A 34-year-old previously healthy woman presented in May 1996 with headache and neck pain. Spinal MR showed dilation of cervical epidural veins, especially visible from the C2 down to the C4 level anteriorly. On subsequent angiography, no vascular malformation was identified; venous drainage and jugular veins were normal, but epidural veins appeared markedly dilated at the upper cervical and spinal-medullary level (Fig 1). Further observation of the spinal MR study made it possible to identify meningeal ectasia at the level of the exiting spinal roots at C7–T1 (Fig 2). At the same level, increased signal was noticed on T2-weighted images in the paraspinal soft tissues, which was interpreted as cerebrospinal fluid. On this basis, spontaneous IH caused by CSF leakage was suspected. Brain MR showed thickened dura, but the patient refused a contrast-enhanced examination. Nevertheless, accurate measurement of brain position in the skull on midsagittal T1-weighted images gave results suggesting a significant rostrocaudal brain displacement (Fig 3). Cerebellar tonsils were 2 mm below the Chamberlain line, and the apex of the fourth ventricle was 3 mm below the Twining line. The symptoms and the MR images resolved after conservative therapy (ie, bed rest and hydration). On clinical follow-up 41 months later, the patient denied any relapse of symptoms.
In addition to confirming dilation of cervical epidural veins as a possible presentation of IH, we would like to draw attention to precise measurement of brain position in the skull on midsagittal MR images as an aid to the diagnosis of IH (2). We recently measured brain position relative to four anatomic landmarks in a series of eight patients affected by the syndrome of spontaneous IH, and in 89 healthy control subjects.
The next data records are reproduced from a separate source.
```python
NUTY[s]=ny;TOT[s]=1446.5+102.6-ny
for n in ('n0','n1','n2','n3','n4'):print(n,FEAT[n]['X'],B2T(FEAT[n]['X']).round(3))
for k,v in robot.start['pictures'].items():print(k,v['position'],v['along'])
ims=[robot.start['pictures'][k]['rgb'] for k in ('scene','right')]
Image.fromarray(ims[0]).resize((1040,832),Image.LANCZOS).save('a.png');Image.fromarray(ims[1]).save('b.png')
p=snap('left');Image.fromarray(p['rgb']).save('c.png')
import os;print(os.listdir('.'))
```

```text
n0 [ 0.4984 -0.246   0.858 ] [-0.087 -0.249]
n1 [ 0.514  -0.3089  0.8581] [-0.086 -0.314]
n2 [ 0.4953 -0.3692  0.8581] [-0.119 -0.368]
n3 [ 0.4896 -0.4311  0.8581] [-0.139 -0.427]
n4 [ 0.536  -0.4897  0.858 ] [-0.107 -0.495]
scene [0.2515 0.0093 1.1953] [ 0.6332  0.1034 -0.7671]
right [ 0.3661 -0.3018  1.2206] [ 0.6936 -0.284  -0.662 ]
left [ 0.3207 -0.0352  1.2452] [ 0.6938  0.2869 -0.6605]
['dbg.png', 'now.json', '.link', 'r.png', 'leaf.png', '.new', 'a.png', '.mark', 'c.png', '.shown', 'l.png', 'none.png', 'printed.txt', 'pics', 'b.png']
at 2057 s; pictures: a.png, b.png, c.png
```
We found that the two groups differed for all four measurements: 1) the position of the cerebellar tonsils measured relative to the Chamberlain line (a straight line drawn from the posterior lip of the bony hard palate posteriorly to the posterior lip of the foramen magnum), 2) the position of the apex of the fourth ventricle measured relative to the Twining line (a straight line drawn from the anterior tuberculum sellae posteriorly to the internal occipital protuberance), 3) the position of the third ventricle infundibular recess relative to the straight line drawn tangent to the floor of the anterior cranial fossa, and 4) the position of the third ventricle measured as the value of the superior-posterior angle between the bicommissural line (a straight line drawn from the anterior to the posterior commissure) and the straight line drawn tangent to the floor of the fourth ventricle. The difference was significant (P < .001) for three of the four measurements (1, 2, and 3).
To conclude, dural contrast enhancement (4) and other MR findings can be absent in some cases of IH, and we emphasise the possibility of confirming clinical suspicion by precise evaluation of the above-mentioned features.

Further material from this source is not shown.